Former Egyptian housing minister in corruption trial

Ahmed al Maghrabi accused of deal involving sale of land in Cairo at far below market rates that cost Egyptian government Dh168m, involving shell company set up by an Emirati, Waheed Metwally Youssef.

Powered by automated translation

CAIRO // Egyptian prosecutors opened their most high-profile corruption trial yet yesterday, charging the country's former housing minister with sponsoring a corrupt land deal, worth hundreds of millions of dirhams, that was allegedly brokered by an Emirati businessman.

The opening day of the trial took place amid a torrent of indictments targeting the regime of former president Hosni Mubarak - the proceeding opened one floor above a brief hearing for the country's former minister of the interior on money laundering charges — but it still stood out for the well-known officials involved.

The prosecutors' case implicates one of the country's largest media companies and its most famous property development, in addition to Ahmed al Maghrabi, the former minister.

Prosecutors say Mr al Maghrabi, working with three co-defendants, oversaw a series of transactions in which Akhbar al Youm, a government company that owns the daily newspaper Al Akhbar, sold a parcel of land it did not actually own to a shell company set up by Waheed Metwally Youssef, the Emirati.

The shell company, identified as Al Rokan, was promptly acquired by Palm Hills, a high-profile developer. Mr Maghrabi, a shareholder in Palm Hills, shared in the profits as the company acquired the 47.5-hectare parcel in a fast-growing suburb south-west of Cairo at prices far below market rates, prosecutors allege.

The scheme cost the government almost 273 million Egyptian pounds (Dh168m) and enriched Mr Maghrai and the other defendants by 159 million pounds, prosecutors said.

All four of the defendants have denied the charges through their attorneys; Mr Youssef and another defendant, Yassin Mansour, did not appear for the trial and face a warrant for their arrest, according to a court document dated February 23.

"The minister was the seller and the buyer at the same time," Amir Ibrahim Mohammed, the deputy chief editor of Al Akhbar, told the court as a witness for the prosecution yesterday.

Akhbar al Youm had acquired the land at below-market rates from a government authority in 1998 under a plan to build housing for its workers.

But it soon became clear that the company's chief executive, Mohammed Ahdi Fadly, had no intention of building the housing and instead wanted to resell the land for a profit, Mr Mohammed and two other witnesses testified yesterday.

"They sold the land without having confirmed ownership, and they violated the terms of the land grant, which was to build housing for workers," Hossam Khalid Abdul Halim, an accountant who was appointed by the Central Authority for Accounting to audit Akhbar al Youm's budget, told the court.

The 1998 deal involved no exchange of money — Akhbar al Youm instead promised the government's New Urban Communities Authority that it would give it ownership of 16 per cent of the housing stock planned for the site. But the company never built the housing, and when the government authority threatened to take back the fast-appreciating land in 2006, Akhbar said it would pay cash instead.

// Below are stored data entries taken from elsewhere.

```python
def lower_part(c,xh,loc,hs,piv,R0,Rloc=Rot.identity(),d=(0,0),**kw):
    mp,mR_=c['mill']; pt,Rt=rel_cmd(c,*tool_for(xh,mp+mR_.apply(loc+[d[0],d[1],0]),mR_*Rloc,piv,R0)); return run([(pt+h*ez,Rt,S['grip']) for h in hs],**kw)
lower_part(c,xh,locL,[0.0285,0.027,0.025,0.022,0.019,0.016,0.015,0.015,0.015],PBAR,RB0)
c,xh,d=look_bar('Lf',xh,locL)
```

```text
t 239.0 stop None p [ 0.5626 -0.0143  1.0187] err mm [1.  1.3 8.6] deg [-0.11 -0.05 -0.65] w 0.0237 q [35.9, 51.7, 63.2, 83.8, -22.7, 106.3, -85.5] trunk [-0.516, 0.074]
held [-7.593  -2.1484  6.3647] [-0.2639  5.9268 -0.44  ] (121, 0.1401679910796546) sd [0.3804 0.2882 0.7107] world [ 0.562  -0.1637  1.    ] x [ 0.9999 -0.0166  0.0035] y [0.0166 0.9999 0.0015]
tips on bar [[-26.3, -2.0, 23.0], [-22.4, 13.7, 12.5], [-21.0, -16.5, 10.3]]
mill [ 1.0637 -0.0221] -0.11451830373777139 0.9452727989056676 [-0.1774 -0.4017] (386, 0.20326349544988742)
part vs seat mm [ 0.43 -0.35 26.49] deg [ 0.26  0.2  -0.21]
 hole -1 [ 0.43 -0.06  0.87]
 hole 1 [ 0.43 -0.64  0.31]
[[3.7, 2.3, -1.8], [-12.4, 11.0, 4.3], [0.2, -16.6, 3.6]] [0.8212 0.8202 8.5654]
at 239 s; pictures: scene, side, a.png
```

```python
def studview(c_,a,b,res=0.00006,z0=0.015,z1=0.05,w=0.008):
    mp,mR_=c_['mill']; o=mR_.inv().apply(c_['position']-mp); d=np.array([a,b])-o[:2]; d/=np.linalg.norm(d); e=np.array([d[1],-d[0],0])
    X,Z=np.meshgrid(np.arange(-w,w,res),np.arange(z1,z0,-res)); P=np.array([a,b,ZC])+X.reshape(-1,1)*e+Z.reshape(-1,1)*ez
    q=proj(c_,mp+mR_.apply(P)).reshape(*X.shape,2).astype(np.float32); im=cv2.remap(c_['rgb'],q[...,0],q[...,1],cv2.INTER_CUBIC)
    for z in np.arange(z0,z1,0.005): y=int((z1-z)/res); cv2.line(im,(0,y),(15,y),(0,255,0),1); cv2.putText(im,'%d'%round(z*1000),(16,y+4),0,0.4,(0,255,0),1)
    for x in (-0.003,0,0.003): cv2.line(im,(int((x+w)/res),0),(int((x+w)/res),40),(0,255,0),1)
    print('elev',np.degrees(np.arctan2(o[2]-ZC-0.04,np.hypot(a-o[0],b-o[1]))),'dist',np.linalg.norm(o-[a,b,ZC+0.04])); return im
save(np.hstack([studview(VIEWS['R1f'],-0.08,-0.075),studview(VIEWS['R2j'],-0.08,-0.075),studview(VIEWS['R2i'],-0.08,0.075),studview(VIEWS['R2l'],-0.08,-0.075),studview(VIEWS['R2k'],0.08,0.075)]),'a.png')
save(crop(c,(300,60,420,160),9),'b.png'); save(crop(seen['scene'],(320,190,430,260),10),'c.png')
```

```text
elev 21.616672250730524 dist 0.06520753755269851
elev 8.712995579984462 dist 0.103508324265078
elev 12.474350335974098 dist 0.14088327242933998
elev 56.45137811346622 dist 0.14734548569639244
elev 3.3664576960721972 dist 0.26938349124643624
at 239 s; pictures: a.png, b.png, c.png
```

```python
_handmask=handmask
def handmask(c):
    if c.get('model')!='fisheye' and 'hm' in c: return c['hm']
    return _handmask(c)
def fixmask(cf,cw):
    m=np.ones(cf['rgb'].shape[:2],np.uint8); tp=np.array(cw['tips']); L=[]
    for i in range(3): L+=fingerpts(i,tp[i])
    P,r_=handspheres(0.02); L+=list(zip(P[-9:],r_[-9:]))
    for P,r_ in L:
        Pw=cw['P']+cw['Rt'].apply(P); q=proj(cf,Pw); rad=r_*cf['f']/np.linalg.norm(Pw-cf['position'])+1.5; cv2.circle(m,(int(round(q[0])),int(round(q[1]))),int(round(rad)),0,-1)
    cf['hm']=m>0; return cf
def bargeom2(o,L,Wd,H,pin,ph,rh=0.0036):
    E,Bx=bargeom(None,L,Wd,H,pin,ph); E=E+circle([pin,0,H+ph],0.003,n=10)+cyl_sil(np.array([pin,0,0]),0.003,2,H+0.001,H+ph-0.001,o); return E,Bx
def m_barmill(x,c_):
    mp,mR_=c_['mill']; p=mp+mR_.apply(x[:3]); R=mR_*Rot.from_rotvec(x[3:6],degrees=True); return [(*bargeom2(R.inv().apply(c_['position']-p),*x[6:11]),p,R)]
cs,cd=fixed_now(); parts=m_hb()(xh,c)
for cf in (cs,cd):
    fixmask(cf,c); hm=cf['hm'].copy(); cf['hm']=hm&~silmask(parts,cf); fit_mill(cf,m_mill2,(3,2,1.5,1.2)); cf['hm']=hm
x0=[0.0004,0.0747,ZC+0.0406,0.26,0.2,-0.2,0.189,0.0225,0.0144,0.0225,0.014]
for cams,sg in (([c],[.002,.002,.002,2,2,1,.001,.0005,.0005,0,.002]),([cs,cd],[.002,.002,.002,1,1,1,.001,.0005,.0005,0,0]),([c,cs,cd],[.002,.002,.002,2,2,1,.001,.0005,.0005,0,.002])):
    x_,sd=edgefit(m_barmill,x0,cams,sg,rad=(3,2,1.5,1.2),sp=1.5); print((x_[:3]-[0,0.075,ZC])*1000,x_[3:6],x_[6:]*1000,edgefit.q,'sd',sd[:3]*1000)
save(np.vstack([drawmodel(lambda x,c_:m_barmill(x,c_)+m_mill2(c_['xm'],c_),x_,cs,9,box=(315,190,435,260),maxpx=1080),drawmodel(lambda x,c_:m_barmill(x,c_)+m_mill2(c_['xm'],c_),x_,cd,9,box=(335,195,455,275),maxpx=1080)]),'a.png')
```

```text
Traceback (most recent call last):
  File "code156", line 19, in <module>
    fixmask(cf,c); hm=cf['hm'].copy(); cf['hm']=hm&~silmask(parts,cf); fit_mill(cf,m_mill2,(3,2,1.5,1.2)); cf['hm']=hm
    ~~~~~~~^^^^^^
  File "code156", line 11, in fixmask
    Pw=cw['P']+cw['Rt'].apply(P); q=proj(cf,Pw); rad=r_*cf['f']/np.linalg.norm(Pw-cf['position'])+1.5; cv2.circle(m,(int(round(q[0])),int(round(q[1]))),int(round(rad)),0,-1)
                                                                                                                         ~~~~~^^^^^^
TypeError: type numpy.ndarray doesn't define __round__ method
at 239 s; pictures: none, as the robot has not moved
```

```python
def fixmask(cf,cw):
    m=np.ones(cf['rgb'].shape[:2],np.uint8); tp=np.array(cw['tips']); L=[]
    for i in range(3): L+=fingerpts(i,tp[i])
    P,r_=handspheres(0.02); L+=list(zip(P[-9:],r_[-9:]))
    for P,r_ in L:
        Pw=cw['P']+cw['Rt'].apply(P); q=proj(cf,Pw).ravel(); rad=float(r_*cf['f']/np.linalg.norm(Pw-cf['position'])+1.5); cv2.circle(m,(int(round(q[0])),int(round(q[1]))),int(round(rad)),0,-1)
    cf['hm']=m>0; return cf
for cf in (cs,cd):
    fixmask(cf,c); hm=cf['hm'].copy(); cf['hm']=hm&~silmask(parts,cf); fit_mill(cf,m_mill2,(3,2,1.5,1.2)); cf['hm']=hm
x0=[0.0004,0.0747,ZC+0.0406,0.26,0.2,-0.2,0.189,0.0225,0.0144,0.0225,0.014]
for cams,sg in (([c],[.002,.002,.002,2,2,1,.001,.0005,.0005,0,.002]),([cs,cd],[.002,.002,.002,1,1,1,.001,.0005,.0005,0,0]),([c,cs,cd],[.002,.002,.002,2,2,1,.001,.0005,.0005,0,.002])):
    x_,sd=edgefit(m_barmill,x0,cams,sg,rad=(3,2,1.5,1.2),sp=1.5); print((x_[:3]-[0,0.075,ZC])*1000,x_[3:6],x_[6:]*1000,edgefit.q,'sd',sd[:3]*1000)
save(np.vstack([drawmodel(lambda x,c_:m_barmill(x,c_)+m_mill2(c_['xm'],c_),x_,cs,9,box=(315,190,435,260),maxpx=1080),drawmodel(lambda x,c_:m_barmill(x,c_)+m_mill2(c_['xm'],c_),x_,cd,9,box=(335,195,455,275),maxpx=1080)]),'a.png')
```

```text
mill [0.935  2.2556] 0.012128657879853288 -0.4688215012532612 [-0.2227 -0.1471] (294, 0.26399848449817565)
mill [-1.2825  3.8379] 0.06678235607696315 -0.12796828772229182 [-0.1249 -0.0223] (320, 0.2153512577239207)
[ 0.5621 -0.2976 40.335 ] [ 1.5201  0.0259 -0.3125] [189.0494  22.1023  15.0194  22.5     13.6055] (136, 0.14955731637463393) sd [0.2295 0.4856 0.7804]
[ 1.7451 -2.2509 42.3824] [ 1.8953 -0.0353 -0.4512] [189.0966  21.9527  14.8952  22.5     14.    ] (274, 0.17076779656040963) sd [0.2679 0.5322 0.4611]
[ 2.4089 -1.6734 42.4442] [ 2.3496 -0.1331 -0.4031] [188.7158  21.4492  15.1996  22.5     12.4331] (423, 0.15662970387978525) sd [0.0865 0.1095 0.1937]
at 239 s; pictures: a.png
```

The company, which did not own the land according to the 1998 contract, received the authority's permission to sell the land to Al Rokan for a price of 515 pounds per square metre.

Part of the money repaid the government authority, which internally valued the land at only 275 pounds per square metre.

Mr al Maghrabi and five other government ministers sat on the property pricing committee that came up with that assessment, according to Abdel Naguib Zahir Hamed, an official in the New Urban Communities Authority.

Mr Hamed's admission proved easy fodder for the presiding judge in yesterday's trial, who joked, "What a committee; of the six, two have fled the country and another one is sitting right over there" behind bars.

After Mr al Maghrabi allowed the 2007 sale to go forward, the prosecutors said, Rokane was within two months acquired by Palm Hills, a publicly traded developer. Through a private firm, El Mansour and El Maghrabi Investment and Development Company, the former housing minister owned shares in Palm Hills.

Rokane, created by Mr Youssef in March 2007, was "specifically established to be the curtain behind which Palm Hills hides", the prosecutors wrote in their February 23 indictment.

The company "had no previous activities, it was appropriated just two months after its establishment".

No Palm Hills executive has been indicted in the investigation, and the company has insisted it did not know anything was amiss with the sale.

In a March 10 statement, it said it "never sought or got any land plots in an illegal manner".

Mr al Maghrabi, who watched the trial from a barred cell on the side of the courtroom, was barely visible through a row of guards who stood in front of the bars.

He slumped low in his chair, wearing the standard white prison uniform, and occasionally took notes as some witnesses spoke.

The court will reconvene tomorrow to hear the former minister's defence.